Thorton uses the cinematography of the film as a way to put across his message with the lack of dialogue in the movie.  An example of this is after Samson has been beaten and has run away,  now looking down on his village from afar.  In this scene, Thornton uses a high-angle long shot to show Samson looking down on the village, petrolcan in hand, face bruised and a solemn look on his face.  This shot shows Samson feeling alienated or segregated from his culture revealed by the distance between him and his village (the village symbolising his culture).  This shot puts tribut to the deeper idea that young aboriginal teenagers feel dislocated from their culture which makes it all the more harder to confront the harsh difficulties of their morbidly horrid and unsafe lives.  The second shot is a low-angle long shot of Samson walking away from the camera.  Samson chooses to walk away from the village because both he and Delilah were separatly beaten with sticks.  The shot seems to show Samson turning his back on everything he knows.  As Samson walks away, we the audience realise that Samson is also walking away from us, showing the interesting way Thornton has crafted the film, putting small subterranean messages in the shots.  In the shot as Samson is walking away, you can see on the horizon that the sun is setting behind the hills.  This symbolises Samson walking out of a bright part of his life and into a much harsher and darker peiod, where he is ruled by his addiction to petrol (symbolised by the petrol can/bottle) and is set back by homelessness and poverty.  Thorton is trying to make the Australian public see what's really going on behind their backs.  He is trying to use these confronting messages with the cinematography of the film to push to the audience that these kids are losing their culture and in afew generations, all that culture will be westernised and lost.

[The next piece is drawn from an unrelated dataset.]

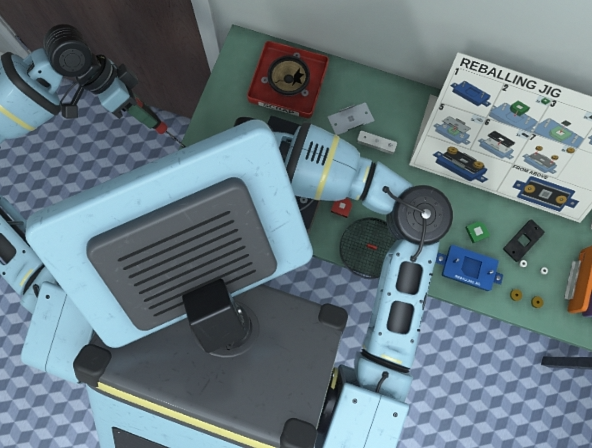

Thorton makes good use of hair and makeup, to illustrate to the audience that young Aboriginies face physical and verbal violence on a daily basis.  Many of these youths are beaten, raped or are put in hospital by some way or another.  For many of these teens, violence becomes a gateway into substance abuse or becoming violent themselves.  In this case we're looking at the scene where Delilah returns silhouetted by the camp fire, revealed to have extensive buising around her eye along with bloodied teeth and swelling on her eye and cheek.  This was after she was kidnapped off the street, raped and beaten.  While she was being kidnapped, Samson was high on petrol and didn't notice anything until the car had taken off.  Thornton used stage blood on Delilahs teeth, her disfigured face was done with eyeliner, shadowing and blusher to create the effect of bruising.  The swelling was done using latex/silicon and tissue.  Thornton uses these techniques with hair and makeup to shove in the audiences face how hard life is for these young aboriginal teens, the violence that they face constantly and the secerity their injuries.

Thornton uses the visual techniques props, cinematography and hair and makeup to throw at his audience the deeper idea that young Aboriginies feel disconnected from their culture.  As a result of this and the violence they face, the youngsters resort to substance abuse to sheild themselves from their troubled lives.